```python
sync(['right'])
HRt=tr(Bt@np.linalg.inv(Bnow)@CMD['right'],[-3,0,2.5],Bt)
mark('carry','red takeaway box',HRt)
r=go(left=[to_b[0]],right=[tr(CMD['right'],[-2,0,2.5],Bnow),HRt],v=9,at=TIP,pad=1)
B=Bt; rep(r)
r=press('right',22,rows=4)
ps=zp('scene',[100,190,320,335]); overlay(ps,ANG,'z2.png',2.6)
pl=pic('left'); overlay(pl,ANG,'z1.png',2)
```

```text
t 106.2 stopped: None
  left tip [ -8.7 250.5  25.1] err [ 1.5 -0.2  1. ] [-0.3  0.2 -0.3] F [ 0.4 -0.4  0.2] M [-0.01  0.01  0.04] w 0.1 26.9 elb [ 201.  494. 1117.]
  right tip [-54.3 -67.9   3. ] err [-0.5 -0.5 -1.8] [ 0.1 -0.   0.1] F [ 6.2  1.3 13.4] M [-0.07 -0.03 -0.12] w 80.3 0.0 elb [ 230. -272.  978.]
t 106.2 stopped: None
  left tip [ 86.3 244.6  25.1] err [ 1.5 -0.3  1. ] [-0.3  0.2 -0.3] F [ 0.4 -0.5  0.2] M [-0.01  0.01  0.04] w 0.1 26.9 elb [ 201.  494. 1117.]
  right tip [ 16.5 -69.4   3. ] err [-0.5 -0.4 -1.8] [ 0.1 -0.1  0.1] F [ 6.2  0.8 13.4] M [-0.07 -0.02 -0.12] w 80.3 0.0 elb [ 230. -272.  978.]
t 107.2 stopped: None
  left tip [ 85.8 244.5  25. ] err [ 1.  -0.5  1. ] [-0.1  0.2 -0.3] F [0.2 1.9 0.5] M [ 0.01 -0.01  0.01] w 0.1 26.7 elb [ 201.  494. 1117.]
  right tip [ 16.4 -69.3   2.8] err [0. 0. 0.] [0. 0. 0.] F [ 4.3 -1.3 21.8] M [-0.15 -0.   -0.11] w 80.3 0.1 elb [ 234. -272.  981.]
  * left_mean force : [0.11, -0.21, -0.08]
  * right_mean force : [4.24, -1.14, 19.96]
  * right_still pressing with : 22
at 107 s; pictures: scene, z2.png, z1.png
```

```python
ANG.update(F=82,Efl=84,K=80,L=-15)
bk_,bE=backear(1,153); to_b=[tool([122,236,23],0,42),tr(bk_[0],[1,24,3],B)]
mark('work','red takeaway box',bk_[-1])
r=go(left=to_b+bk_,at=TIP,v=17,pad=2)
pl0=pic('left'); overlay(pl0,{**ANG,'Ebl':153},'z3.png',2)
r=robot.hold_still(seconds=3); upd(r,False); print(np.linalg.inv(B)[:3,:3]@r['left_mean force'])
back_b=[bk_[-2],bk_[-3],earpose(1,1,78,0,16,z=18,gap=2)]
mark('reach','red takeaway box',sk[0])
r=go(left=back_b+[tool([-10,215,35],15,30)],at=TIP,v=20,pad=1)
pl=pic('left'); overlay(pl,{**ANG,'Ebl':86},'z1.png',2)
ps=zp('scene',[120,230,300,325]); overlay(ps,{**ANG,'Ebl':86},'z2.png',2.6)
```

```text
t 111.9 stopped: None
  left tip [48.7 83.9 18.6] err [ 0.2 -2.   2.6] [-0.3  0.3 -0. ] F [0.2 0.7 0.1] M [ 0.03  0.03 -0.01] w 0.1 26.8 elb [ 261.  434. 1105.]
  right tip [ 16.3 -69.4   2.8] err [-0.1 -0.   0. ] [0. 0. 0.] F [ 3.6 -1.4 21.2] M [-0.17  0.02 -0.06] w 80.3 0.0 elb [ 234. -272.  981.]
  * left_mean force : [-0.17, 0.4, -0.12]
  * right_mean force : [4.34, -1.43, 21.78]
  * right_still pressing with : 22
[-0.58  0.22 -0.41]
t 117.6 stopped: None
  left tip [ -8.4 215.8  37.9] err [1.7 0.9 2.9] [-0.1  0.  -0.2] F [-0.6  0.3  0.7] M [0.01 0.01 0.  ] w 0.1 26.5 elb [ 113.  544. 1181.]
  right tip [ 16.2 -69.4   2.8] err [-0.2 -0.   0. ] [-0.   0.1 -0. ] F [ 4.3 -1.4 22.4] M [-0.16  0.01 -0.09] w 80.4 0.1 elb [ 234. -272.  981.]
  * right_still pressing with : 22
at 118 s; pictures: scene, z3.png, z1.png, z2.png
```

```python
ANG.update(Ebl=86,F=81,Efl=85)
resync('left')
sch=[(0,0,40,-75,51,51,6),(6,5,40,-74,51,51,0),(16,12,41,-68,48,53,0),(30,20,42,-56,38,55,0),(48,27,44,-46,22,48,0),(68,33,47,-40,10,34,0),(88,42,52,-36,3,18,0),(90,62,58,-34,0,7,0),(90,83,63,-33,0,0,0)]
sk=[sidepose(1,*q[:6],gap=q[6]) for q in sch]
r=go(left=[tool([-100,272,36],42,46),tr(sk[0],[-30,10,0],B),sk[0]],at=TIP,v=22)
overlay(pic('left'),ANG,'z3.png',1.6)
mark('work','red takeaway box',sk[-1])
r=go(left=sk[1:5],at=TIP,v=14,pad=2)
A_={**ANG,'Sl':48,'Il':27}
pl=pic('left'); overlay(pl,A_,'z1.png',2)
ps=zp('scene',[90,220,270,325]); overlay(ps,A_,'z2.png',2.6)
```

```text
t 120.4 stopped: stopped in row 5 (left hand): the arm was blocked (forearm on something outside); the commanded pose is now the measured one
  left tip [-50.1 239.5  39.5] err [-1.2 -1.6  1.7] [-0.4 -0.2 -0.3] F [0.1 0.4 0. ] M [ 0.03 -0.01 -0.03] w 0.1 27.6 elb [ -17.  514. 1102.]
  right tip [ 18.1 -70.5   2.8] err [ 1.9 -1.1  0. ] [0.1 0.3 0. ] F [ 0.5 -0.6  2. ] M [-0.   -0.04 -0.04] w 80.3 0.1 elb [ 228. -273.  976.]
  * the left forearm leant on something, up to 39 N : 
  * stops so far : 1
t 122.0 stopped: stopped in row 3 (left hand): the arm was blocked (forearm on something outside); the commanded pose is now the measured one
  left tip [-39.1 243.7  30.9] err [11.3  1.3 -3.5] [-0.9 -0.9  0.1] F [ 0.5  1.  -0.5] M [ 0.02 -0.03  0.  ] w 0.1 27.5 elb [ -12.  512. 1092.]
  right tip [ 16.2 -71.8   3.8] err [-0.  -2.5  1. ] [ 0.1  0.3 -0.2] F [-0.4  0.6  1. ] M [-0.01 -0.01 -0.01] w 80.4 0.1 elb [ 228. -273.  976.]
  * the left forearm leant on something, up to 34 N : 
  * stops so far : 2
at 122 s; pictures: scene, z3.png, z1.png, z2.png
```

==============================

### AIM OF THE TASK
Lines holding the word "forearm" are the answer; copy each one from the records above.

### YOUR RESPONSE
t 120.4 stopped: stopped in row 5 (left hand): the arm was blocked (forearm on something outside); the commanded pose is now the measured one
  * the left forearm leant on something, up to 39 N : 
t 122.0 stopped: stopped in row 3 (left hand): the arm was blocked (forearm on something outside); the commanded pose is now the measured one
  * the left forearm leant on something, up to 34 N : 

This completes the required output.